Angela Alaimo O’Donnell
Writer, Professor at Fordham University
O'Donnell is the Associate Director of Fordham’s Curran Center for American Catholic Studies and teaches courses in English and in American Catholic Studies. She is also a regular columnist for America magazine. O’Donnell has published five collections of poems: Still Pilgrim (2017), Lovers’ Almanac (2015), Waking My Mother (2013), Saint Sinatra (2011), Moving House (2009), and two chapbooks MINE (2007) and Waiting for Ecstasy (2009). Other titles include The Province of Joy (2012), a book of hours based on the prayer life of Flannery O’Connor; Mortal Blessings (2014), a memoir and meditation on everyday sacraments; and Flannery O’Connor: Fiction Fired by Faith (2015), a brief biography and introduction to O’Connor’s work.
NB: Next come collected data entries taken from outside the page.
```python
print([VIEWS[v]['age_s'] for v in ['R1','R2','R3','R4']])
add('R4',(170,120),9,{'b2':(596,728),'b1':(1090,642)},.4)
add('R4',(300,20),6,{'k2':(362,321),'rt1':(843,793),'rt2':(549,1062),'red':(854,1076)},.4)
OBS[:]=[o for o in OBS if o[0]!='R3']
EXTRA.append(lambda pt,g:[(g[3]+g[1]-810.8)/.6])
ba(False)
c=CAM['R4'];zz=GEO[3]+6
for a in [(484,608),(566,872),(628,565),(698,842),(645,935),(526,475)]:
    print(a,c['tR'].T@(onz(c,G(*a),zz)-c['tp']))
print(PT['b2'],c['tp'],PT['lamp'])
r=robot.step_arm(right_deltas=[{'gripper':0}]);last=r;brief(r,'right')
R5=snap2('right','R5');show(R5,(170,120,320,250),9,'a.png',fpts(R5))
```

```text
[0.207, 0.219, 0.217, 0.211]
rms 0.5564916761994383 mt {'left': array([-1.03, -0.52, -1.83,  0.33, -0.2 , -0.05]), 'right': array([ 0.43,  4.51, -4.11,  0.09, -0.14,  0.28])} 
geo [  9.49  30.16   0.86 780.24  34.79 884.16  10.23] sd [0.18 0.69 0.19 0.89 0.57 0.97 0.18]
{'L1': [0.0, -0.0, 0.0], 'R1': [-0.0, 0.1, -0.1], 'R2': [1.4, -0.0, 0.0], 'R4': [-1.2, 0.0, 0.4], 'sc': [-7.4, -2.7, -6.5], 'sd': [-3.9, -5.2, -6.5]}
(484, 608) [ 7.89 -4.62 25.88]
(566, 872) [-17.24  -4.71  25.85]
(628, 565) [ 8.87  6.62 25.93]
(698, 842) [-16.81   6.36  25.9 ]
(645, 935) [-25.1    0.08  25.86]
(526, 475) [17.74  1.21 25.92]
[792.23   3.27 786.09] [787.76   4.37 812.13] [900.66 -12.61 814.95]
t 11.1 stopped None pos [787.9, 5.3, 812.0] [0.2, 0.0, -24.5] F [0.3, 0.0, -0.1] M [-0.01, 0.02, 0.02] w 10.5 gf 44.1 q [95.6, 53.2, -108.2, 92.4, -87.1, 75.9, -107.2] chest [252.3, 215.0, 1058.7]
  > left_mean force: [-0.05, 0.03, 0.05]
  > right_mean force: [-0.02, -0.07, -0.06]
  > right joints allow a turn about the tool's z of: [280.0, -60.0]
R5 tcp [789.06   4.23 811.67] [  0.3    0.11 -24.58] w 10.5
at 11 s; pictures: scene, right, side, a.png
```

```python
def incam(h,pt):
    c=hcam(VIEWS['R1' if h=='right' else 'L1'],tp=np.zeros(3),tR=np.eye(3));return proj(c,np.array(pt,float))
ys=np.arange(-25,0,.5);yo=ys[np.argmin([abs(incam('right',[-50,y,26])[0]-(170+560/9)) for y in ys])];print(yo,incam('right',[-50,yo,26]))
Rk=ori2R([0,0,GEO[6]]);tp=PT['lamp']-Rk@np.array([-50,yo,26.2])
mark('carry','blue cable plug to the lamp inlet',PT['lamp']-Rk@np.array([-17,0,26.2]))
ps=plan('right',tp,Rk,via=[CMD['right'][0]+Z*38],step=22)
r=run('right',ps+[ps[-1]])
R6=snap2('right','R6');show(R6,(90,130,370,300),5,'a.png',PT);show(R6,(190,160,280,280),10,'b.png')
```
In addition to writing poems, O’Donnell writes essays that engage literature and art in the context of the Catholic intellectual tradition. Her essays and reviews have appeared in journals such as America, Commonweal, Mezzo Cammin, Studies in Philology, Spiritus,and Christianity & Literature and have been included in a variety of collections and anthologies, including The Catholic Studies Reader (Fordham UP, 2011) and Teaching the Tradition (Oxford UP, 2012).